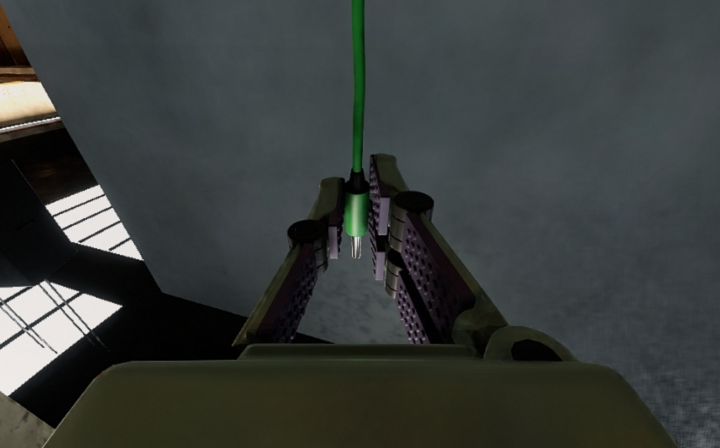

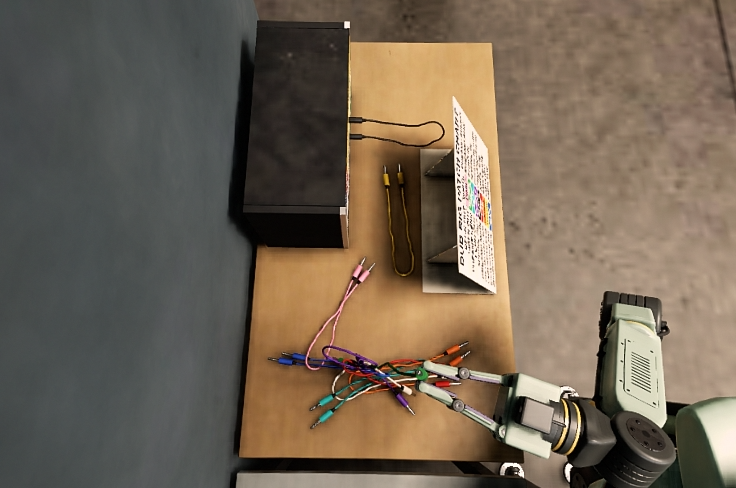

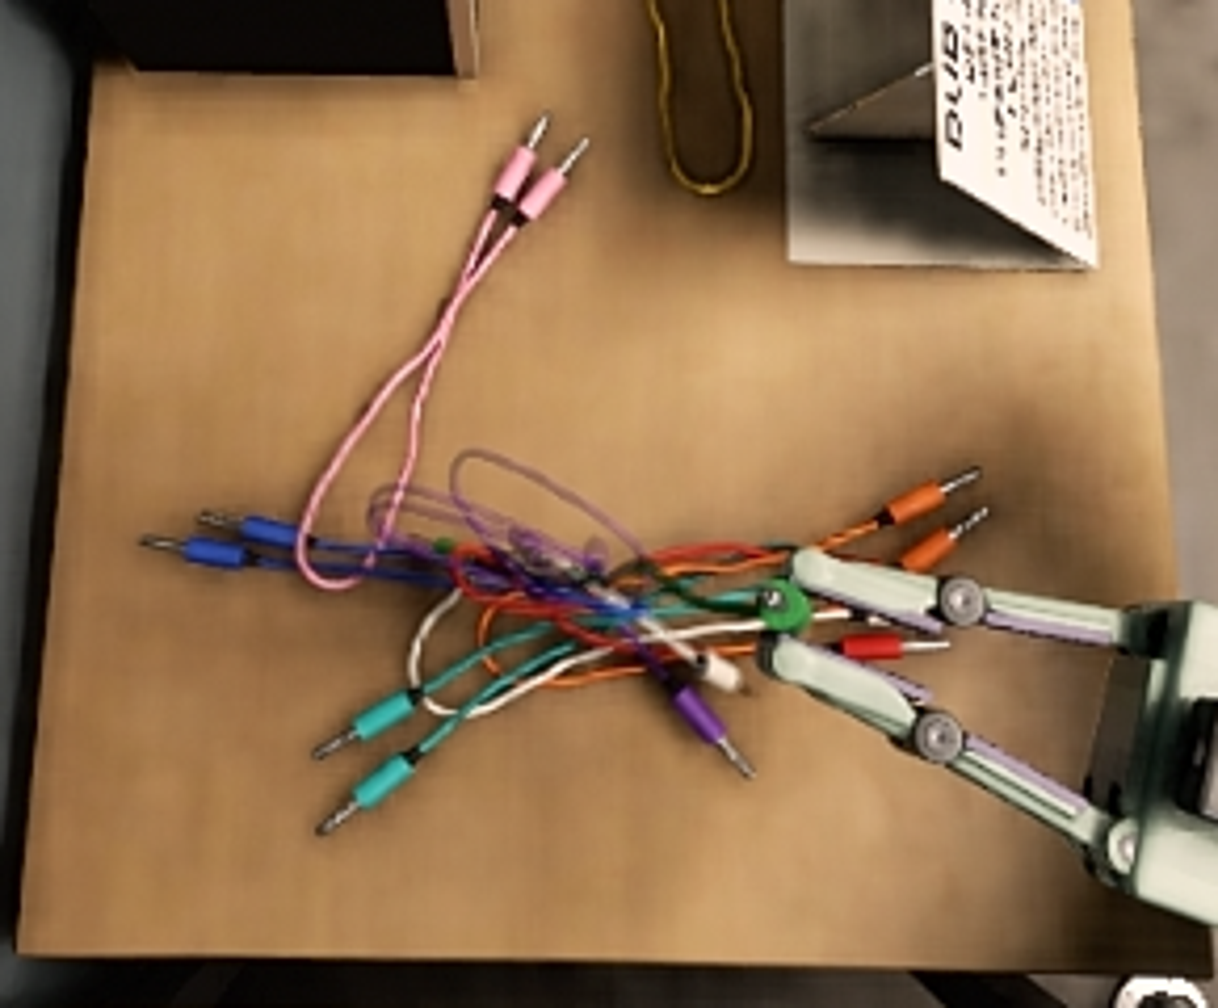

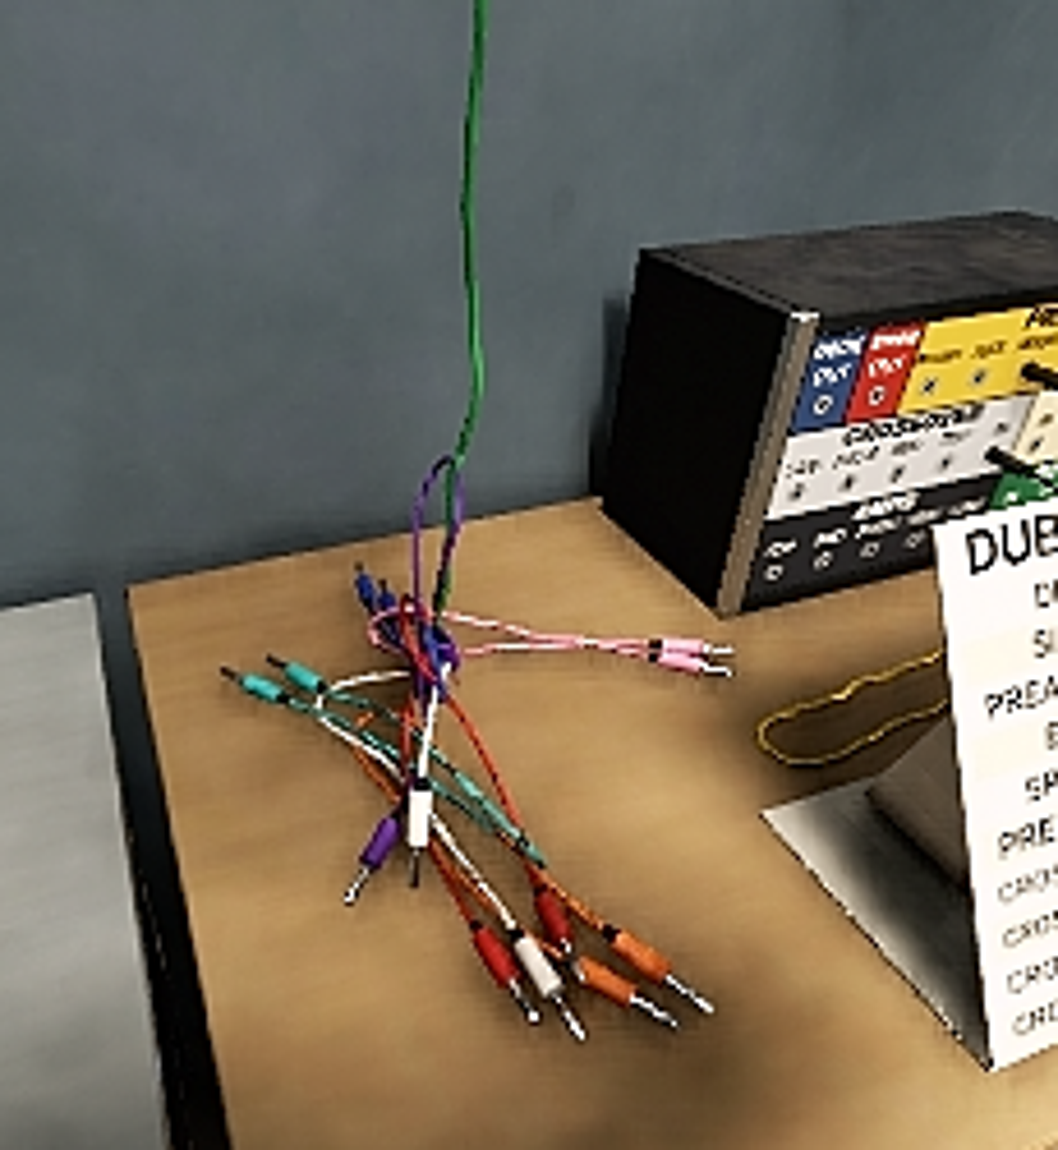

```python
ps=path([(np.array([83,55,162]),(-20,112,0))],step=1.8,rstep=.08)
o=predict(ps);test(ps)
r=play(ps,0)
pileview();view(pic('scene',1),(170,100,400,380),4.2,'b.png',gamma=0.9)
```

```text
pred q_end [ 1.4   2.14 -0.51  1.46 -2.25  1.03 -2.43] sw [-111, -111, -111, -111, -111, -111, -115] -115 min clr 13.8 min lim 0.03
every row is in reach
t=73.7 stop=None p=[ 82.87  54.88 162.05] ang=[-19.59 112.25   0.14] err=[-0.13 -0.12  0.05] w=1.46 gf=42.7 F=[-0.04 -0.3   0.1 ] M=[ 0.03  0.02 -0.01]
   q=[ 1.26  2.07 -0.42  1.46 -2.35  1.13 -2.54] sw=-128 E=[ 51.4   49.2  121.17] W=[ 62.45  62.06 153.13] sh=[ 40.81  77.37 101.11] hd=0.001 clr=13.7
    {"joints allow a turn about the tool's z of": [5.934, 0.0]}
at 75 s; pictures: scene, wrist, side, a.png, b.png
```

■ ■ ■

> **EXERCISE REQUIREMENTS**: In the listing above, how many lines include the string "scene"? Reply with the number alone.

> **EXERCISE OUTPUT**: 2